Twenty-two attendees from 16 companies participated in the call. Companies came from various industries, including: retail; insurance; consumer products/apparel/household; energy production and transmission; technology; pharmaceuticals and biotechnology; manufacturing; banking/financial services; and media.
Purpose of Meeting
Business Group on Health sponsored a 60-minute member conversation on global well-being platforms and engagement. The content of the call was driven by attendee interests and included the topics listed below.
Several call attendees have global well-being platforms, all through Virgin Pulse. Other vendors mentioned as possibilities include Limeade and Castlight, but because the market is still so new, with few players who are truly “global,” many may not be available in the local language and could have challenges with cultural relevance. Virgin Pulse’s strength is having local resources available in key locations for employers around the world; however, members say that the company still has to adapt the platform to make it local and meaningful to each culture so that employees will use it.

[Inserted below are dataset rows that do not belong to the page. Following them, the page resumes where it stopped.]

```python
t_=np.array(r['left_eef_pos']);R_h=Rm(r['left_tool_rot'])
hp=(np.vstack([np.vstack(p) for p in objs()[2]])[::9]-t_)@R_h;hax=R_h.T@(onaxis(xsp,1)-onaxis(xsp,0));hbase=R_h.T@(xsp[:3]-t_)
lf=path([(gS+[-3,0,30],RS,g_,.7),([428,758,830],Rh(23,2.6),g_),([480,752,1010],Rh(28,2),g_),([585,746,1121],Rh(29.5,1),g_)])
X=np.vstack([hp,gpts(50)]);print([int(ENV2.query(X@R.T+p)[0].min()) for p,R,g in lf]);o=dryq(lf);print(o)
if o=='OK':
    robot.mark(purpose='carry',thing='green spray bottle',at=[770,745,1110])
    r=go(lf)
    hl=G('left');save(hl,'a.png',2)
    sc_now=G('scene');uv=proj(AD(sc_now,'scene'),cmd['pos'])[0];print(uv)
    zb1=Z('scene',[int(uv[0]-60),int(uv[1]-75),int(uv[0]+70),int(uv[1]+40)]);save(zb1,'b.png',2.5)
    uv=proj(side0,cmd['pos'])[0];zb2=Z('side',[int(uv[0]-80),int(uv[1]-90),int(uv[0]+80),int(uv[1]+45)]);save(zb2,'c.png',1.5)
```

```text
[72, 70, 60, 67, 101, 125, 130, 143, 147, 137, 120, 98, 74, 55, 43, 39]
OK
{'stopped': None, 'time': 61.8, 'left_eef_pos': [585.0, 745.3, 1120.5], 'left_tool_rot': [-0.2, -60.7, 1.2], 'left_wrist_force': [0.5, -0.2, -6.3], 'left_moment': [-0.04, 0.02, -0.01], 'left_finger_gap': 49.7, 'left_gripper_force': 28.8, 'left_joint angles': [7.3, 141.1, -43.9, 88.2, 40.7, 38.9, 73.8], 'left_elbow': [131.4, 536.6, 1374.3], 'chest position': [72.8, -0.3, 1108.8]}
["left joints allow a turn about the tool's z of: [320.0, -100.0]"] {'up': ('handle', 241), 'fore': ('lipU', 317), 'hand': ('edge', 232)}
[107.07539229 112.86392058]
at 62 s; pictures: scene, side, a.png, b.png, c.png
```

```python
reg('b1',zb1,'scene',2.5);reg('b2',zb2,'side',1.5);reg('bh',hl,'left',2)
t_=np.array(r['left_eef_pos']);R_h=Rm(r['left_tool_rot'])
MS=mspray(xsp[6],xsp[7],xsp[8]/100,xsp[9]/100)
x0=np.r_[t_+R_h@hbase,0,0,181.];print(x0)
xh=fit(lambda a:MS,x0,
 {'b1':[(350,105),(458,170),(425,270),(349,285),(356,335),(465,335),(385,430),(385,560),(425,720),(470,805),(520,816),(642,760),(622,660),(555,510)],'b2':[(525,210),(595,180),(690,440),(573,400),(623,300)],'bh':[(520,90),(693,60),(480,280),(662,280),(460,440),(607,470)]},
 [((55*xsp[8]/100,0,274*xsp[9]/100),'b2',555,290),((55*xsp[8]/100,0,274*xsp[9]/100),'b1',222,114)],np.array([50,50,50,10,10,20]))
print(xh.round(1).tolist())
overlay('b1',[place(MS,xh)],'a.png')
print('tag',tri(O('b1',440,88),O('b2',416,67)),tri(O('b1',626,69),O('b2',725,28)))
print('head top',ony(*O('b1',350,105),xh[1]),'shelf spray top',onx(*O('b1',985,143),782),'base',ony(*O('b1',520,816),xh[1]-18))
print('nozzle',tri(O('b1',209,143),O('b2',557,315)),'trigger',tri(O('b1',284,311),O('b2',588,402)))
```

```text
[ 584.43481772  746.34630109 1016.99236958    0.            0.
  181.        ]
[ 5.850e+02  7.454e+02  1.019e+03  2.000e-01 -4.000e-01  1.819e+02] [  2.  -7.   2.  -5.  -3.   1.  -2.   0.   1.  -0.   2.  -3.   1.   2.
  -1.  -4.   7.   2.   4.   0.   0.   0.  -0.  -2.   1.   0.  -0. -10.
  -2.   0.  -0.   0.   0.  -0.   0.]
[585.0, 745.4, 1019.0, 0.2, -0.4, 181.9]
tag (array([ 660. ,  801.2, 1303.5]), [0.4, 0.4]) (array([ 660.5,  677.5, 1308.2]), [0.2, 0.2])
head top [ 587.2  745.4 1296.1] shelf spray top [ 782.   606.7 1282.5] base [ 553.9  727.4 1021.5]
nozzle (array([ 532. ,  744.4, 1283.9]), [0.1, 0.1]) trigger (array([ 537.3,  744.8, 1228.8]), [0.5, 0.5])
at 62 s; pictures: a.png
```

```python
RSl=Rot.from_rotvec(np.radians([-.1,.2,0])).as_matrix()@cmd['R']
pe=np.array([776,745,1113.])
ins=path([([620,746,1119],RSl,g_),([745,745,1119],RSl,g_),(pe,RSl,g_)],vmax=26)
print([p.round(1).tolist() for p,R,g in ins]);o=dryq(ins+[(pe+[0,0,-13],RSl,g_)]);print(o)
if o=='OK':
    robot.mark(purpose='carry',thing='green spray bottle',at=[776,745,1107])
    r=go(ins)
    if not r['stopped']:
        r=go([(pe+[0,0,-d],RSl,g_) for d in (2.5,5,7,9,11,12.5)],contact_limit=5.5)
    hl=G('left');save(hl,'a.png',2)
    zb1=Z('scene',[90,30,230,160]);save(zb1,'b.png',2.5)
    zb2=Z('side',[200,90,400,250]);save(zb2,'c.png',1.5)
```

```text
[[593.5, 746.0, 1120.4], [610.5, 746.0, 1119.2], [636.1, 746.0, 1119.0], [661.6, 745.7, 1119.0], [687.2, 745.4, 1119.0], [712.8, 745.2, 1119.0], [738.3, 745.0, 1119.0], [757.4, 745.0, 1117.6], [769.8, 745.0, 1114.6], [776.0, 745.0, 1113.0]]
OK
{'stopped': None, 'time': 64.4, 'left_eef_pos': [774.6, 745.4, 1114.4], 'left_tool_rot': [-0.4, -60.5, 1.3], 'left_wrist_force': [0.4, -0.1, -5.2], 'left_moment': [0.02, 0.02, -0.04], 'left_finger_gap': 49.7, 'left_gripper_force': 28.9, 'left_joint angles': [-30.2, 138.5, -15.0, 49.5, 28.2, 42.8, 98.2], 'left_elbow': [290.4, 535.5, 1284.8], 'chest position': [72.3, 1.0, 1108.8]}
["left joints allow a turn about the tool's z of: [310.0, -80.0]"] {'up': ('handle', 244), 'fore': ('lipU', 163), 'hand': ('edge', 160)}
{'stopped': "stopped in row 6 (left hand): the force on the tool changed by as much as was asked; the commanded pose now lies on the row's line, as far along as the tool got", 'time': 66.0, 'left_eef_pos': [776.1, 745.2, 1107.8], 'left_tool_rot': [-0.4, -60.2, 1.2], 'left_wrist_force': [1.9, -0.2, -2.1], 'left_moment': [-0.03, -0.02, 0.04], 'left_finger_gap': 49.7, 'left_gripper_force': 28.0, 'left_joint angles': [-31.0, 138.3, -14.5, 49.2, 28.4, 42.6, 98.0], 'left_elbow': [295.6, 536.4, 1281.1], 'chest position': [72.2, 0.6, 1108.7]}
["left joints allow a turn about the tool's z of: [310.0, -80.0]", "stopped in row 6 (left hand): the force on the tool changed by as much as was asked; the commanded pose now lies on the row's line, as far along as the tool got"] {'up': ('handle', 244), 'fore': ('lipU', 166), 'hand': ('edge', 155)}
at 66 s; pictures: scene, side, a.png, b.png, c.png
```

Call attendees report having good employee engagement when they implement global challenges and pilots. Registration rates outside the U.S. range from just over 20% to over 50%, and around 80% during challenges (without incentives). One member had over half of employees sign up during a two-country pilot. This company found that working with site and HR leaders to put out communications was the most successful way to encourage engagement. Sending messages from people whom employees know and trust, versus from the vendor, really got people excited and engaged. The company then replicated lessons learned from the pilots before launching its global program.
No call attendees were offering incentives outside the U.S., except for small ones connected to challenges.
Most companies on the call reported having champion programs globally. All are voluntary positions. Most often, the champions at the site level report to a regional lead, who then communicates with a contact at the corporate office. One call attendee talked about the importance of recognizing the efforts of champions, often by spotlighting them and calling them out for good work to help with engagement. A couple of attendees discussed using champions for specific efforts, such as for mental health advocacy initiatives or coronavirus response, as well as ensuring that champions are diverse in order to reflect the employee population.
Call attendees discussed the need to have facilities involved in the champion team. One way to do this is by creating local site committees that can help and partner with one another to brainstorm ideas and programs. Champions can get local leaders involved in simple ways that take little time, such as by inserting a health and well-being slide at the start of a meeting.
Similarly, employee resource groups (ERGs) can act as informal champions for causes they are particularly passionate about. One company shared a story about how its disability-focused ERG provided testimonials about experiences with mental health disorders or autism. In doing so, the group combatted stigma at the grassroots level and created a community among people passionate about mental health, all while allowing employees to have a voice. The health services department could then collaborate with the ERG to offer clinical and evidence-based guidance.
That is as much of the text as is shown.